Nebil Ben Yahmed        


           


1.Posté par Samia Kefi Jelliti le 02/03/2016 08:29 (depuis mobile)
De grâce faites relire vos articles avant de les publier .
Des erreurs multiples et répétées sont présentes dans votre article .
En effet il fallait écrire "statue" et non "statut" .
" s''en prend" et non " s''en prenne"
"héros" et non "Héro" .

TS- Merci Samia.

2.Posté par fay le 04/03/2016 06:41
Une promesse de Béji Caïd Essebsi alors candidat aux élections présidentielles, dites vous ?

La question est à poser à son fils, HCE, et ses acolytes qui ont piraté le Nidaa et l'ont fait dévier de ses objectifs et de ses promesses électorales.

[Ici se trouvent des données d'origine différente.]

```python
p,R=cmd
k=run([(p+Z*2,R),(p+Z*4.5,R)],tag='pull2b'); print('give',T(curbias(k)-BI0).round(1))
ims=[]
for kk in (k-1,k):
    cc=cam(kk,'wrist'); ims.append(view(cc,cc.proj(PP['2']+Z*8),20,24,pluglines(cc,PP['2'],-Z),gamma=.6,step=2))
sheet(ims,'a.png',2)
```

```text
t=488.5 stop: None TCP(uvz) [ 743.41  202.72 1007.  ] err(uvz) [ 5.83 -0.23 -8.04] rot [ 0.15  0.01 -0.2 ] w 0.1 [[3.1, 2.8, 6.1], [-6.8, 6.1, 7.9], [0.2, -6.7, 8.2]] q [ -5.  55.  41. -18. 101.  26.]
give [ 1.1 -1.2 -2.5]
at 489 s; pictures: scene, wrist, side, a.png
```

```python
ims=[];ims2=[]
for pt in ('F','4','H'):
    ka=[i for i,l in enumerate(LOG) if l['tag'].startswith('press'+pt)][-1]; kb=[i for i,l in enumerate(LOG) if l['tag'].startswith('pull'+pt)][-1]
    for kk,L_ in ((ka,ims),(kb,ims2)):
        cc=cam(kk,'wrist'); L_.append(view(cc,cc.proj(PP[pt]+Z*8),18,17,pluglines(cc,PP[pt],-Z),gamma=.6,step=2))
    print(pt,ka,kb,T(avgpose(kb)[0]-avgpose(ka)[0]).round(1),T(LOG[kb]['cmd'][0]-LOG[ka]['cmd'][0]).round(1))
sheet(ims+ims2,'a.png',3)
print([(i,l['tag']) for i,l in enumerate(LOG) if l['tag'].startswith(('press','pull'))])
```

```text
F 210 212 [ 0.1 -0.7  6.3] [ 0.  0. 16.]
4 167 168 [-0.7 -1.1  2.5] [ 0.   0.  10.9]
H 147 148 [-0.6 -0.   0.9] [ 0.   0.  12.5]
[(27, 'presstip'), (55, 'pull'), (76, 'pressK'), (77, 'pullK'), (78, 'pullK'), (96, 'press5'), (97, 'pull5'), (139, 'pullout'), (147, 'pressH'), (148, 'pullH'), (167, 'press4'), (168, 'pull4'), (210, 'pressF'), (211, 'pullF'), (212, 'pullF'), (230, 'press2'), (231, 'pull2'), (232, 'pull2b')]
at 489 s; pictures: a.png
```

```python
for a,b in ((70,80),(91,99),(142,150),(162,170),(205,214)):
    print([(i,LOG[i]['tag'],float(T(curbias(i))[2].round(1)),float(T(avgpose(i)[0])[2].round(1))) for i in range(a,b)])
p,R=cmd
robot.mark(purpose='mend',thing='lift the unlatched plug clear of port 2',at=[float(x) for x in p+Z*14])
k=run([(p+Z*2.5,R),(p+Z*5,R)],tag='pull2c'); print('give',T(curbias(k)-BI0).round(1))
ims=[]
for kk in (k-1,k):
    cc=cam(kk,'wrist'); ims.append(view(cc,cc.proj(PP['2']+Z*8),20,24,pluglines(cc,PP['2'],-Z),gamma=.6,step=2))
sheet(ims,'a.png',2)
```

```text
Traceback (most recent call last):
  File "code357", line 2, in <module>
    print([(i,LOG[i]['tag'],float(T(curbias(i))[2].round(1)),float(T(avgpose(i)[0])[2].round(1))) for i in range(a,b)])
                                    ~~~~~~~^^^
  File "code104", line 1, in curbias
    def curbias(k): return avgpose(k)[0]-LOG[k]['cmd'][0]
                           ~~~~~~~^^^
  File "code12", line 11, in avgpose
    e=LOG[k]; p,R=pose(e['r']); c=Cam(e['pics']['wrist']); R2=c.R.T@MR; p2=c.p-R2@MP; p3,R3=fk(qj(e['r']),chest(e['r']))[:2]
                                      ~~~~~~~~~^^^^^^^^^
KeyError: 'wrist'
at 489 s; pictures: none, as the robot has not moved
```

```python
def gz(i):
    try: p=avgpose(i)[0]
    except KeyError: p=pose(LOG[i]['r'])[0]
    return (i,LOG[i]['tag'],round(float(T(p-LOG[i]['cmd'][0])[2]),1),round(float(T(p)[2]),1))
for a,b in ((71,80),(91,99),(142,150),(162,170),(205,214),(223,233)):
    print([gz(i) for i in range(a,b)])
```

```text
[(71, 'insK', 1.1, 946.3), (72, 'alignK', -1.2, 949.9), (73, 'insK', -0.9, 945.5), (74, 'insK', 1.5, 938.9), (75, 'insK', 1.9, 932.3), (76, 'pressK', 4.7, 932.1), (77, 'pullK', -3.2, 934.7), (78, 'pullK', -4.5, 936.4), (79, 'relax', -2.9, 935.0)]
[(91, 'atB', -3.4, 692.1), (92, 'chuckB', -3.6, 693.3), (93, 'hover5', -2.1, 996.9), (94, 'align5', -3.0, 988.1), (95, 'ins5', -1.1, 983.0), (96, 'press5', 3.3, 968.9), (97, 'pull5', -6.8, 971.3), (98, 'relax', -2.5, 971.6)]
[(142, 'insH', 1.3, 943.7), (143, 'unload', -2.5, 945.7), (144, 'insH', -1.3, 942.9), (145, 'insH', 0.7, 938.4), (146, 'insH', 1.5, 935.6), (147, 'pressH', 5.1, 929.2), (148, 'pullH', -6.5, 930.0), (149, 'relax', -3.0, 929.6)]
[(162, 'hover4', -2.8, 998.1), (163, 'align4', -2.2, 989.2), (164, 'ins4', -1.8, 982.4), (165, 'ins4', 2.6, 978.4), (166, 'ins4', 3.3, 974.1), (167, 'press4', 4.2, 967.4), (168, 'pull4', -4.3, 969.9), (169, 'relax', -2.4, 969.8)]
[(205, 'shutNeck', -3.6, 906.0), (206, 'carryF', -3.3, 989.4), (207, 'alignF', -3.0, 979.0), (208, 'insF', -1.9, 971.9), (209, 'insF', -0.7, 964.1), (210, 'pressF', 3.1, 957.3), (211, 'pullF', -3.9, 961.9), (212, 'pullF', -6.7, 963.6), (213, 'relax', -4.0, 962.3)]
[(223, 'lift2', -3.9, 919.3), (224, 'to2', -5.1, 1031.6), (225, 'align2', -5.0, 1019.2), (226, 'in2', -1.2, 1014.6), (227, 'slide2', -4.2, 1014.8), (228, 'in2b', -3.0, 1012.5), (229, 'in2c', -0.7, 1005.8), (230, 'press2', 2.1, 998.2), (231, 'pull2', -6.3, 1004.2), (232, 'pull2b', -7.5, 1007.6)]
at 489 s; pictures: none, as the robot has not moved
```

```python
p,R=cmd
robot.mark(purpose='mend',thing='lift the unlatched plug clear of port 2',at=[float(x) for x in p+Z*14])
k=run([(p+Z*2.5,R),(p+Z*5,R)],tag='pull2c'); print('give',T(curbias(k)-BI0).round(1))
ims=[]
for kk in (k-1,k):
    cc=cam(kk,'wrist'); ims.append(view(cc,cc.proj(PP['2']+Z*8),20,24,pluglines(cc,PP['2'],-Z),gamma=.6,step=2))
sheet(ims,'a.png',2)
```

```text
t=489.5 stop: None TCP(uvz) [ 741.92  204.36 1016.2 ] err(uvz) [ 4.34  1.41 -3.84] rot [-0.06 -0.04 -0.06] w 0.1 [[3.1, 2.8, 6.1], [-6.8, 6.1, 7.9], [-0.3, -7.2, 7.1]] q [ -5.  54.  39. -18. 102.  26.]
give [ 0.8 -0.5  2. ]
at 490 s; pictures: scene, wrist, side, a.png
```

le cas de cette énième promesse non tenue, vient renforcer encore plus ma désormais conviction que, compte tenu de son âge très avancé et de son état de santé qui en découle, BCE n'est malheureusement plus capable de tenir, ne serait-ce, une aussi petite promesse comme celle-ci. Que dire alors de la gestion des affaires d'un pays ?

Je dis "désormais" pour ma conviction, car celle-ci était tout autre quant j'avais voté pour lui et pour Nidaa en 2014.

Quant à Monsieur Abbou, Je trouve que c'est trop d'honneur pour lui de la comparer à ce que fut A. Chalabi pour l'Irak.